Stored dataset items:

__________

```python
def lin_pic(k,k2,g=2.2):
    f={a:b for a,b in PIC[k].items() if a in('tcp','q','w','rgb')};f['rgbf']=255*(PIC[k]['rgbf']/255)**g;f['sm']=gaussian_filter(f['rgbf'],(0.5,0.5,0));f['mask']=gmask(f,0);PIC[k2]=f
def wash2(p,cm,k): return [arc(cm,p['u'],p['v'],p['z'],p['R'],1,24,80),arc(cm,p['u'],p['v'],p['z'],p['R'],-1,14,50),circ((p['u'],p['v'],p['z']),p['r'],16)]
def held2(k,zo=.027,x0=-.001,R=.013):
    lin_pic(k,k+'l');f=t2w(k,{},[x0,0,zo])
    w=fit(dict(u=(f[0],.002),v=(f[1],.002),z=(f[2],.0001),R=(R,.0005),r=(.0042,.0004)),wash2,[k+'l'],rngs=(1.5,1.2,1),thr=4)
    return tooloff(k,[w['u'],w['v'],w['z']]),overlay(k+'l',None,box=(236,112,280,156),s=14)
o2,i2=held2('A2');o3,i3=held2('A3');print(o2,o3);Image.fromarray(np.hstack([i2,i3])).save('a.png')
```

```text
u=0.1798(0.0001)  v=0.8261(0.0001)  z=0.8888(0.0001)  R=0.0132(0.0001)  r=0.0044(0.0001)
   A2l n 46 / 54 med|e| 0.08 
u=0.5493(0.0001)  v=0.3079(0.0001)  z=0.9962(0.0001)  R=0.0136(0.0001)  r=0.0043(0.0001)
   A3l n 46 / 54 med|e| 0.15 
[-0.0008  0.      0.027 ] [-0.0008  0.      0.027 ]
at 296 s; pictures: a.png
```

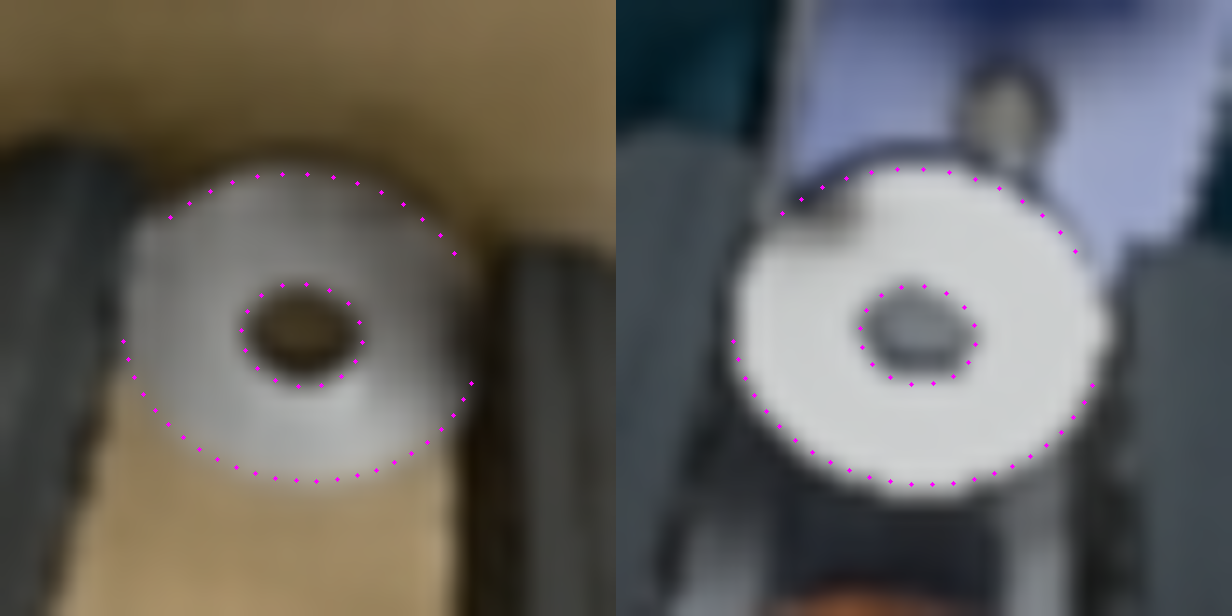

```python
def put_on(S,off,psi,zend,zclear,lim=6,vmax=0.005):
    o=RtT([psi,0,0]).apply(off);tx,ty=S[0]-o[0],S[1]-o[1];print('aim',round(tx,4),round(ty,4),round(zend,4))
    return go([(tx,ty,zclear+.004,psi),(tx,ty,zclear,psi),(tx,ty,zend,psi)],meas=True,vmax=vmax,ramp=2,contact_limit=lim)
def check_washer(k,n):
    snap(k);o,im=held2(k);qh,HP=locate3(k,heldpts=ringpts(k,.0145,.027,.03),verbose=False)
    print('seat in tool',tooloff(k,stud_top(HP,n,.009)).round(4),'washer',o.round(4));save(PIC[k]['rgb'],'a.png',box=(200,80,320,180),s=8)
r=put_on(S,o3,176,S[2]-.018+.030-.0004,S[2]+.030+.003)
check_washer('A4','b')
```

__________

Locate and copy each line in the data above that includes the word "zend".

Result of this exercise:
def put_on(S,off,psi,zend,zclear,lim=6,vmax=0.005):
    o=RtT([psi,0,0]).apply(off);tx,ty=S[0]-o[0],S[1]-o[1];print('aim',round(tx,4),round(ty,4),round(zend,4))
    return go([(tx,ty,zclear+.004,psi),(tx,ty,zclear,psi),(tx,ty,zend,psi)],meas=True,vmax=vmax,ramp=2,contact_limit=lim)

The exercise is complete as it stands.